Two concentric spheres with diameters of \(5 \mathrm{~cm}\) and \(10 \mathrm{~cm}\) are having the surface temperatures maintained at \(100^{\circ} \mathrm{C}\) and \(200^{\circ} \mathrm{C}\), respectively. The enclosure between the two concentric spherical surfaces is filled with nitrogen gas at \(1 \mathrm{~atm}\). Determine the rate of heat transfer through the enclosure.

Short Answer

Expert verified
Answer: The rate of heat transfer through the enclosure is approximately 65 Watts.

Step by step solution

01

Determine the radii of the spheres and their temperature difference

We are given the diameters of the spheres as 5 cm and 10 cm.
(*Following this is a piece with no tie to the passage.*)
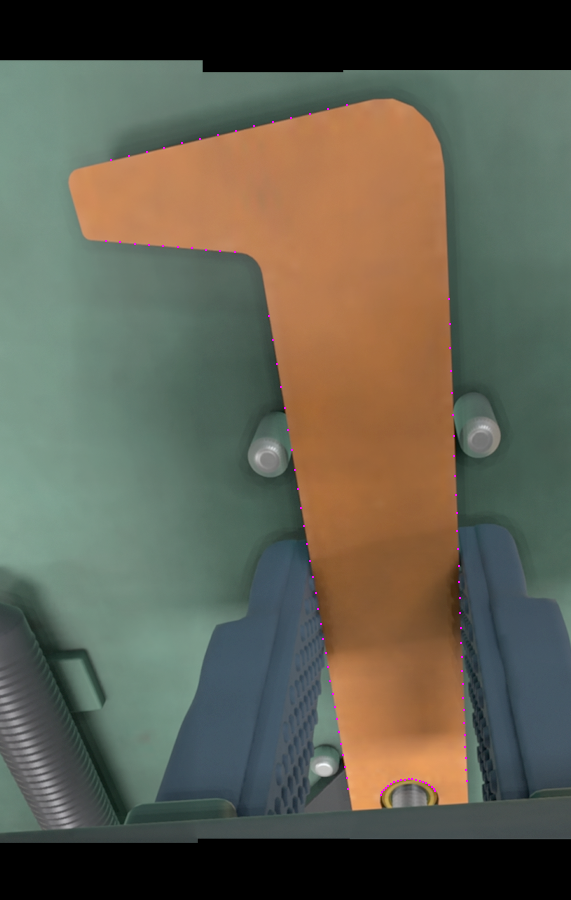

We will find their radii by dividing the diameters in half: \(r_1 = \dfrac{5}{2} \mathrm{~cm} = 2.5 \mathrm{~cm}\) \(r_2 = \dfrac{10}{2} \mathrm{~cm} = 5 \mathrm{~cm}\) The surface temperatures of the two spheres are given as \(T_1 = 100^{\circ}\mathrm{C}\) and \(T_2 = 200^{\circ}\mathrm{C}\). We will find the temperature difference as: \(\Delta T = T_2 - T_1 = 200^{\circ}\mathrm{C} - 100^{\circ}\mathrm{C} = 100^{\circ}\mathrm{C}\)
02

Find the thermal conductivity of nitrogen gas

Next, we need to find the thermal conductivity of nitrogen gas. At 1 atm and room temperature, the thermal conductivity of nitrogen gas is approximately \(k = 0.026 \mathrm{~W/m \cdot K}\).
03

Calculate the rate of heat transfer through the enclosure

Now we will use the formula for the rate of heat transfer through a spherical shell: \(q = 4 \pi k \dfrac{r_1 r_2}{r_2 - r_1} \Delta T\) We will convert the radii to meters (\(1 \mathrm{~cm} = 0.01 \mathrm{~m}\)) and plug in the values to find the heat transfer rate: \(q = 4 \pi (0.026 \mathrm{~W/m \cdot K}) \dfrac{(2.5 \cdot 0.01)(5 \cdot 0.01)}{(5 \cdot 0.01) - (2.5 \cdot 0.01)} (100^{\circ}\mathrm{C})\) \(q = 4 \pi (0.026) \dfrac{0.0125}{0.025} (100)\) \(q = 4 \pi (0.026) (0.5) (100)\) \(q \approx 65 \mathrm{~W}\) The rate of heat transfer through the enclosure is approximately 65 Watts.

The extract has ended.